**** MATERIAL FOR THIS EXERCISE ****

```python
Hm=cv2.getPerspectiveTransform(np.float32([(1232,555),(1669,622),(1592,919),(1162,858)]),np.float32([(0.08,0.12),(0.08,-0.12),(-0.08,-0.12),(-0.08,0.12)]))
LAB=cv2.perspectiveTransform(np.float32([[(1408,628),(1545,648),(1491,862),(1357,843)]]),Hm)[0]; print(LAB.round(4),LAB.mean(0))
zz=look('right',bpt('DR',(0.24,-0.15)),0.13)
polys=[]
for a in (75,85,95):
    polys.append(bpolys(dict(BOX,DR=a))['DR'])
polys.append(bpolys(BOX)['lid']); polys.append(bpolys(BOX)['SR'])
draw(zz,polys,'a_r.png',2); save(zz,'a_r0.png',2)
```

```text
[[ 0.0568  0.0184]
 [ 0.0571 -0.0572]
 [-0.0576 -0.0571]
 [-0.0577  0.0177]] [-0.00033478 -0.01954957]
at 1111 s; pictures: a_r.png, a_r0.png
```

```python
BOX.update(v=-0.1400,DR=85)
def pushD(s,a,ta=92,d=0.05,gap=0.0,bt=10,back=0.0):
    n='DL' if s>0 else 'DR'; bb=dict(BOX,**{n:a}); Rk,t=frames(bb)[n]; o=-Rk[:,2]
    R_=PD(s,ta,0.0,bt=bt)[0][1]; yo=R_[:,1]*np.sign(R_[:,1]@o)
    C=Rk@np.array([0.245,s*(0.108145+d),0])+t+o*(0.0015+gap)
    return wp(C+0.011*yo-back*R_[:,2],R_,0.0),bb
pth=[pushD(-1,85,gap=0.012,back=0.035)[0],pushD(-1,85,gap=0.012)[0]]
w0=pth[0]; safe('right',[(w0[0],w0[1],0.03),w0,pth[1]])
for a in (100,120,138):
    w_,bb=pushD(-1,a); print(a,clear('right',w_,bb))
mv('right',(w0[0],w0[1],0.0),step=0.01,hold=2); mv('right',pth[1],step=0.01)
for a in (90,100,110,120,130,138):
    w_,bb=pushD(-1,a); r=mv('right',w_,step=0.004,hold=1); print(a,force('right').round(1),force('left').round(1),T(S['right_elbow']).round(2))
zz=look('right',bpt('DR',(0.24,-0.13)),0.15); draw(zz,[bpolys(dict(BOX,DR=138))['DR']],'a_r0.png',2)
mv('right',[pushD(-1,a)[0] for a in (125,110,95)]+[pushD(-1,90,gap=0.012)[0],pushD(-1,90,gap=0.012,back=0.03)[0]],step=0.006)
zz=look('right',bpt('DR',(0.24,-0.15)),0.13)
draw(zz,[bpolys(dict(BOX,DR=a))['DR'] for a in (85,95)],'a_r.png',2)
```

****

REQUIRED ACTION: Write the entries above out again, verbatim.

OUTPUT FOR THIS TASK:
```python
Hm=cv2.getPerspectiveTransform(np.float32([(1232,555),(1669,622),(1592,919),(1162,858)]),np.float32([(0.08,0.12),(0.08,-0.12),(-0.08,-0.12),(-0.08,0.12)]))
LAB=cv2.perspectiveTransform(np.float32([[(1408,628),(1545,648),(1491,862),(1357,843)]]),Hm)[0]; print(LAB.round(4),LAB.mean(0))
zz=look('right',bpt('DR',(0.24,-0.15)),0.13)
polys=[]
for a in (75,85,95):
    polys.append(bpolys(dict(BOX,DR=a))['DR'])
polys.append(bpolys(BOX)['lid']); polys.append(bpolys(BOX)['SR'])
draw(zz,polys,'a_r.png',2); save(zz,'a_r0.png',2)
```

```text
[[ 0.0568  0.0184]
 [ 0.0571 -0.0572]
 [-0.0576 -0.0571]
 [-0.0577  0.0177]] [-0.00033478 -0.01954957]
at 1111 s; pictures: a_r.png, a_r0.png
```

```python
BOX.update(v=-0.1400,DR=85)
def pushD(s,a,ta=92,d=0.05,gap=0.0,bt=10,back=0.0):
    n='DL' if s>0 else 'DR'; bb=dict(BOX,**{n:a}); Rk,t=frames(bb)[n]; o=-Rk[:,2]
    R_=PD(s,ta,0.0,bt=bt)[0][1]; yo=R_[:,1]*np.sign(R_[:,1]@o)
    C=Rk@np.array([0.245,s*(0.108145+d),0])+t+o*(0.0015+gap)
    return wp(C+0.011*yo-back*R_[:,2],R_,0.0),bb
pth=[pushD(-1,85,gap=0.012,back=0.035)[0],pushD(-1,85,gap=0.012)[0]]
w0=pth[0]; safe('right',[(w0[0],w0[1],0.03),w0,pth[1]])
for a in (100,120,138):
    w_,bb=pushD(-1,a); print(a,clear('right',w_,bb))
mv('right',(w0[0],w0[1],0.0),step=0.01,hold=2); mv('right',pth[1],step=0.01)
for a in (90,100,110,120,130,138):
    w_,bb=pushD(-1,a); r=mv('right',w_,step=0.004,hold=1); print(a,force('right').round(1),force('left').round(1),T(S['right_elbow']).round(2))
zz=look('right',bpt('DR',(0.24,-0.13)),0.15); draw(zz,[bpolys(dict(BOX,DR=138))['DR']],'a_r0.png',2)
mv('right',[pushD(-1,a)[0] for a in (125,110,95)]+[pushD(-1,90,gap=0.012)[0],pushD(-1,90,gap=0.012,back=0.03)[0]],step=0.006)
zz=look('right',bpt('DR',(0.24,-0.15)),0.13)
draw(zz,[bpolys(dict(BOX,DR=a))['DR'] for a in (85,95)],'a_r.png',2)
```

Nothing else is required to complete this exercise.